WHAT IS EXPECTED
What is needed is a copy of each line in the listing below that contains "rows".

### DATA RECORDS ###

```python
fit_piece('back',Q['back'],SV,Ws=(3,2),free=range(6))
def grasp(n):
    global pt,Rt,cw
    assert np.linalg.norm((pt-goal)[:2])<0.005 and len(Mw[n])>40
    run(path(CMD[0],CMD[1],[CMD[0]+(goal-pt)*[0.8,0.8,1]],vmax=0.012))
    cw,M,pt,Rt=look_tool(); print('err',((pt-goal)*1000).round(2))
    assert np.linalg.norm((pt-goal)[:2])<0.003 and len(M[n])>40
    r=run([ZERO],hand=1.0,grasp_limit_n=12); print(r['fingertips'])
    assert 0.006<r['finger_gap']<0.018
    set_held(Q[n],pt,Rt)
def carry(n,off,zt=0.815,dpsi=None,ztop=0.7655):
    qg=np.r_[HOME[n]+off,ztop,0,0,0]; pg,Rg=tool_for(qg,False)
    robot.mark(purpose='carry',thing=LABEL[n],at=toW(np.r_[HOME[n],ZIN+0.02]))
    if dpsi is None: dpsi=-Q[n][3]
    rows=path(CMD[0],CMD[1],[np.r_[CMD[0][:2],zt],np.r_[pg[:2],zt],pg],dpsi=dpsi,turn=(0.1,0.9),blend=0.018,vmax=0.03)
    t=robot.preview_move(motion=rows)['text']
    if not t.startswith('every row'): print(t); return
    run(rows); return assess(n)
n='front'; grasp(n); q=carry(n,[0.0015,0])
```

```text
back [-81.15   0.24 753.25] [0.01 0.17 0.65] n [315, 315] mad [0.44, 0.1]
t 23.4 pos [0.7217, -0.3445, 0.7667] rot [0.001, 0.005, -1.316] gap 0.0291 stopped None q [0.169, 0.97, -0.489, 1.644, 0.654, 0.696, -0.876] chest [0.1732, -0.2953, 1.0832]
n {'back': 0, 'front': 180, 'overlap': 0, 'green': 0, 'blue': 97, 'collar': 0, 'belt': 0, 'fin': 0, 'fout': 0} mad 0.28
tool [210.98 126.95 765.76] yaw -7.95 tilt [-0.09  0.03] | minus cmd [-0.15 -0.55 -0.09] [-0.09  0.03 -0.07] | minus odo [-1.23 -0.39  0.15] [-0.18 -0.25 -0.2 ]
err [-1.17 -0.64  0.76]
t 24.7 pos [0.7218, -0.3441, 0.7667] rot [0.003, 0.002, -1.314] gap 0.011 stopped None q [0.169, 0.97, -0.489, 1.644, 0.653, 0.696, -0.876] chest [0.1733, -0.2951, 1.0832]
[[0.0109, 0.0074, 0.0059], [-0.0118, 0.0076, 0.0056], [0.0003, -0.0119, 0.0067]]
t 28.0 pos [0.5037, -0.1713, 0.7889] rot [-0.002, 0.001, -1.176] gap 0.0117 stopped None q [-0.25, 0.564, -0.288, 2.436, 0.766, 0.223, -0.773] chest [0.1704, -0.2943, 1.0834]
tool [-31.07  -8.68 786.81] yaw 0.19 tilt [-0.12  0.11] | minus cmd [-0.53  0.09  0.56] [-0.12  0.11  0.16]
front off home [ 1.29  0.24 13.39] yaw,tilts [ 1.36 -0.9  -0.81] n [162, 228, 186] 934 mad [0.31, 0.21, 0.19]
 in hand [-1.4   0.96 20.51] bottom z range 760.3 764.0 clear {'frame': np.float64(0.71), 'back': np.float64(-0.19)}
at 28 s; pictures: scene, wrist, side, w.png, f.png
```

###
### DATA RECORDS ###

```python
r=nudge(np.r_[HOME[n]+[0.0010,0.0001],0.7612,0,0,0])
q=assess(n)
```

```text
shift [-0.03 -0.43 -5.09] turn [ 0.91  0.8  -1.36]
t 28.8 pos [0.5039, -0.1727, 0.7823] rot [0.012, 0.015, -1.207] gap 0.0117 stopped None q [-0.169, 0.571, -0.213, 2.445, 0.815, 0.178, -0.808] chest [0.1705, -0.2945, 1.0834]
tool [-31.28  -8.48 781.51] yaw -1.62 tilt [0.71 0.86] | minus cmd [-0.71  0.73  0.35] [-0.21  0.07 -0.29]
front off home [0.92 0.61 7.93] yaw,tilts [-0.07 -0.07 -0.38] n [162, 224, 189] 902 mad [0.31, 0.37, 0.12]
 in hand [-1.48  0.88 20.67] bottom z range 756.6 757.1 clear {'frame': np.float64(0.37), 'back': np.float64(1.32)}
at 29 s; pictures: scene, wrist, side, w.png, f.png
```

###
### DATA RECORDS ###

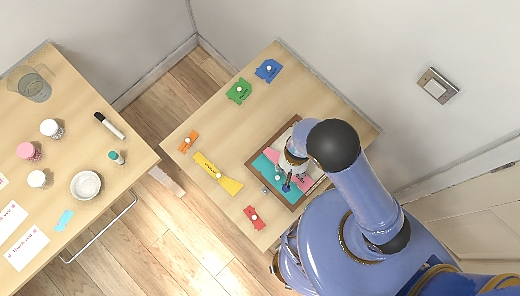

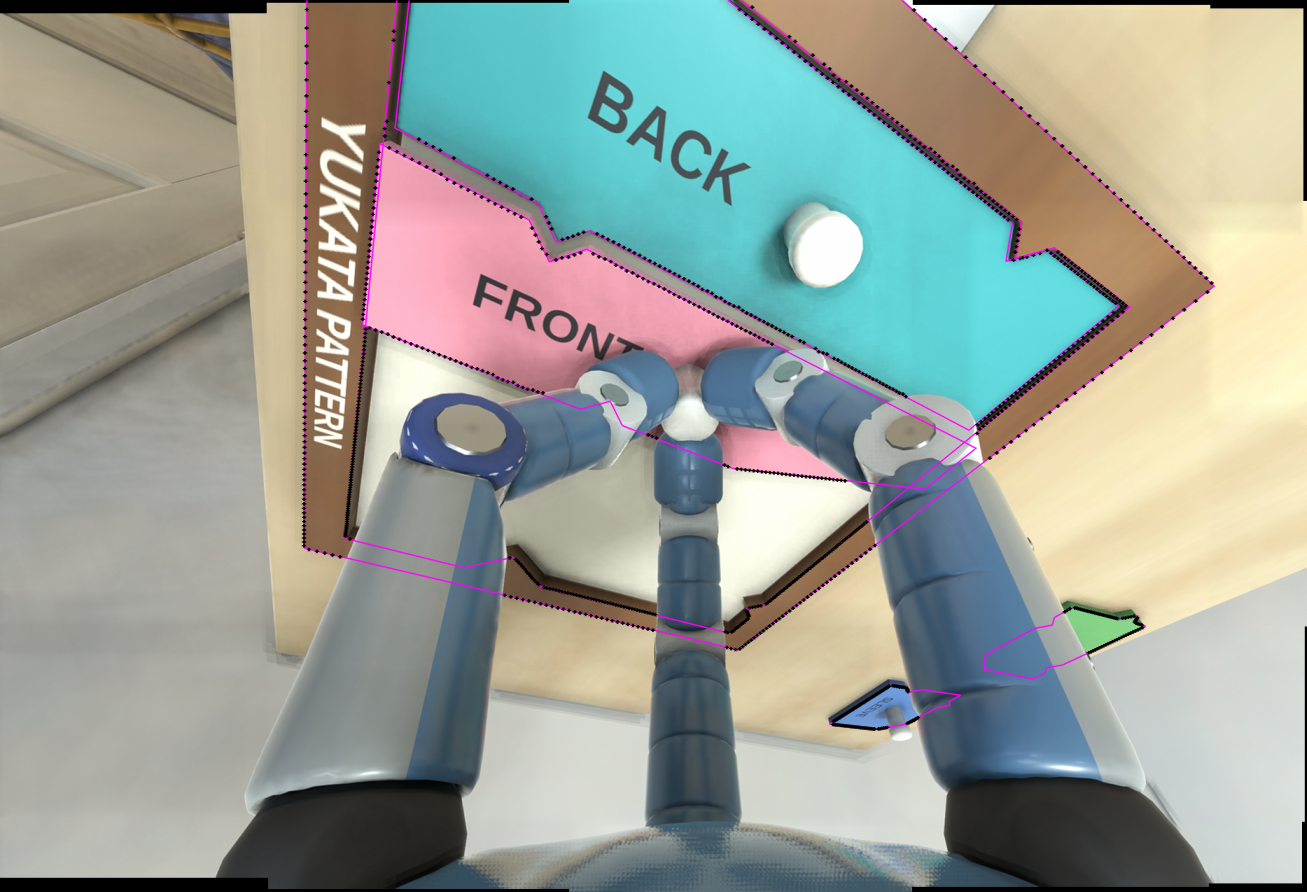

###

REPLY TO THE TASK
    rows=path(CMD[0],CMD[1],[np.r_[CMD[0][:2],zt],np.r_[pg[:2],zt],pg],dpsi=dpsi,turn=(0.1,0.9),blend=0.018,vmax=0.03)
    t=robot.preview_move(motion=rows)['text']
    run(rows); return assess(n)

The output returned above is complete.